QUESTION: How many different unique ways can I place those 10 pawns on the chessboard where each pawn is at least some variable D(straight line) distance away from any of the other pawns?
Additional notes:

- If you don't have the time to solve this problem could you please let me know what subfield of Combinatorics I can learn to solve this problem?

- Lastly, if the above problem is too difficult, how would you do this if instead of a chessboard that is 8x8, but have a very long board that is 64 x 1 in dimensions?

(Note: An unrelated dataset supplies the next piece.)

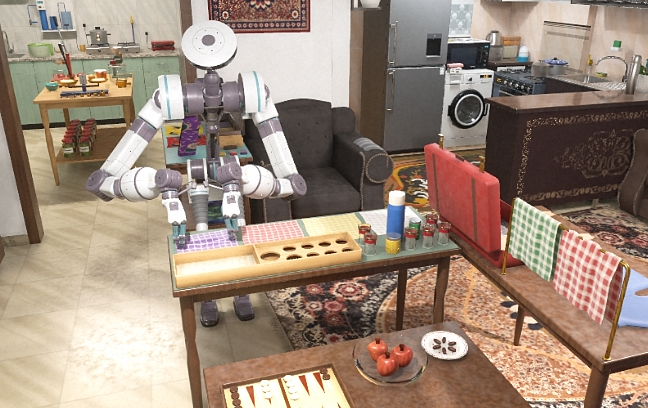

Thank you very much for your time,

Quinn Liu

Virginia Tech
walnutiq.com
quinnliu@vt.edu

 

[jedishrfu]

You might get some insight on how to solve it from the wiki article:

https://en.wikipedia.org/wiki/Eight_queens_puzzle

 

[Quinn Liu]

Not quite what I am looking for but thanks for the reply. My question allows 2 queens to be in the same row or column as long as they are a variable "D" distance away from any of the other queens.

 

[jedishrfu]

If you have a line of squares say 12 squares and 10 pawns that can be 1 square apart then

for pawn 0 you have 12 possible choices
for pawn 1 you have 11 possible choices
...

which means you have 12*11*10*9*8*7*6*5*4*3 or (12!/2!) choices but wait there's more...

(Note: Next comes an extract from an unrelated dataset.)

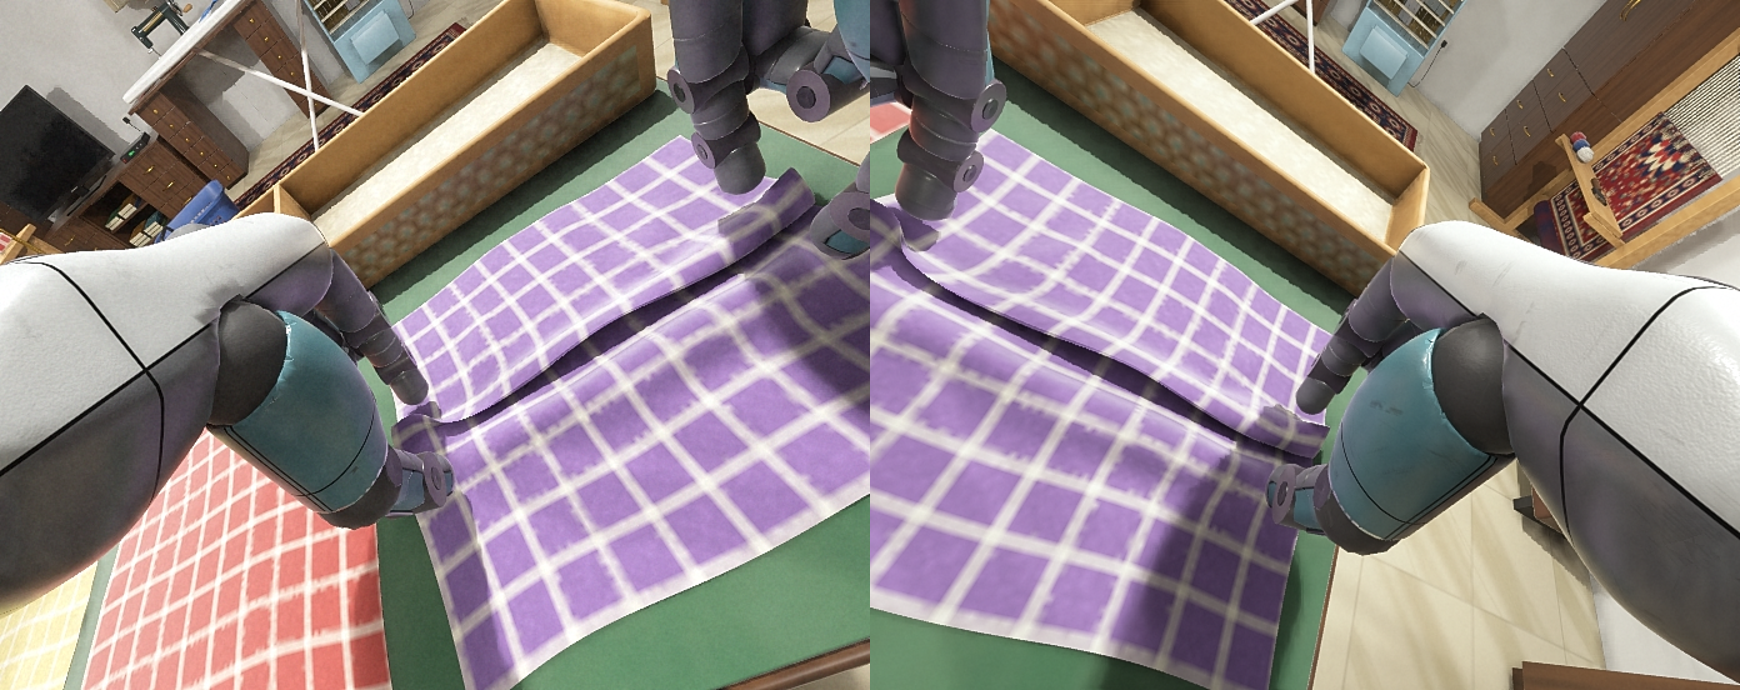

Next you have to realize that the pawns are indistinguishable from one another and so so you have to factor that in too as you'll be over counting choices.

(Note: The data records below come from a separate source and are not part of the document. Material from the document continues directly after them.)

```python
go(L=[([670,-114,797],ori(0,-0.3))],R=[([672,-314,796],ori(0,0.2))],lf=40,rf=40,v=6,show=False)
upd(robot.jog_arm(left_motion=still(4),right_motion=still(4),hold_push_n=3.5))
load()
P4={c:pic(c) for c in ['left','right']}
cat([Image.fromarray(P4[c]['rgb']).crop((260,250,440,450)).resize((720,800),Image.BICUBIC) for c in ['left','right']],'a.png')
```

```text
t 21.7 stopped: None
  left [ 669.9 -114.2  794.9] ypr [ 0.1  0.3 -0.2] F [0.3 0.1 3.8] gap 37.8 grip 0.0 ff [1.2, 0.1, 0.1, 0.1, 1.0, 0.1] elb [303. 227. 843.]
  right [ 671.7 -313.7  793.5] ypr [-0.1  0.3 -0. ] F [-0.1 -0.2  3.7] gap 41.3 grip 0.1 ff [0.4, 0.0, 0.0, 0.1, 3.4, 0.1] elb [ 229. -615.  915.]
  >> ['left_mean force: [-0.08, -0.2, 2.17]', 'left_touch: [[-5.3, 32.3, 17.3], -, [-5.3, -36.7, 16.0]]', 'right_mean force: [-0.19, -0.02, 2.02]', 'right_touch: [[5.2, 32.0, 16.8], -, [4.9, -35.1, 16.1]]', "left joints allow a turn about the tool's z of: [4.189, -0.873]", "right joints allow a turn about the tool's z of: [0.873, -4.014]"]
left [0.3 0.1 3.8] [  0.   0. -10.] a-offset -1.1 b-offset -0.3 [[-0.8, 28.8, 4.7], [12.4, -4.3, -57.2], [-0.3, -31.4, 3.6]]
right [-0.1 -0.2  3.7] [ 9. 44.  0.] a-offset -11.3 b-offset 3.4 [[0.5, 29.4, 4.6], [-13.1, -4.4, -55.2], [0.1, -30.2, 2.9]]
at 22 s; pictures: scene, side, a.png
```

As an example, given the letters a,b,c,d,a you could make 5! words but the dcba'a is the same as dcbaa' since the a's are really indistinguishable.

Perhaps you can extend the ideas above to figure out your problem.

We're here to help but we can't solve problems for you only give you pointers as you show your work.

 

[JCVD]

I'm afraid the ideas in the previous post won't be too helpful in solving your problem for D>1 (for D=1 with p pawns and any board with n spaces the answer is n choose p), but what will do the trick is setting up a recurrence relation with initial conditions and either solving it in general or just writing a program to solve it using recursion.

Suppose you want to find f(D,p,n), where f(D,p,n) counts the ways to arrange p pawns on a 1 by n chessboard so that any two are at least distance D apart. Fix D; we shall see how to compute f(D,p,n) for any p and n.

Note that for initial conditions we have f(D,1,n)=n for all n and f(D,p,n)=0 if n<=D(p-1), so we may assume p>1 and n>D(p-1). Since either you have a pawn in the first square, in which case there are f(D,p-1,n-D) ways to place the p-1 remaining pawns on the n-D available squares, or you have no pawn in the first square, in which case there are f(D,p,n-1) ways to place all p pawns on the n-1 remaining squares, we have f(D,p,n)=f(D,p-1,n-D)+f(D,p,n-1).

 

[JCVD]

The link to the eight queens puzzle, however, is a good start for solving your problem on any board (go down to the "Exercise in algorithm design" section).

For instance, you can use a recursive algorithm to find all the ways to place p pawns at least distance D apart on a given board, by phrasing your problem inductively in terms of adding a single pawn at least distance D away to each pawn in any solution to the problem of placing p−1 pawns on the given board. The base case is the solution of placing 0 pawns on the board, which is the empty board.

If you don't consolidate identical board positions along the way, your algorithm will spit out p! copies of each valid board position of p pawns, one copy for each way of ordering the pawns to be added to the board.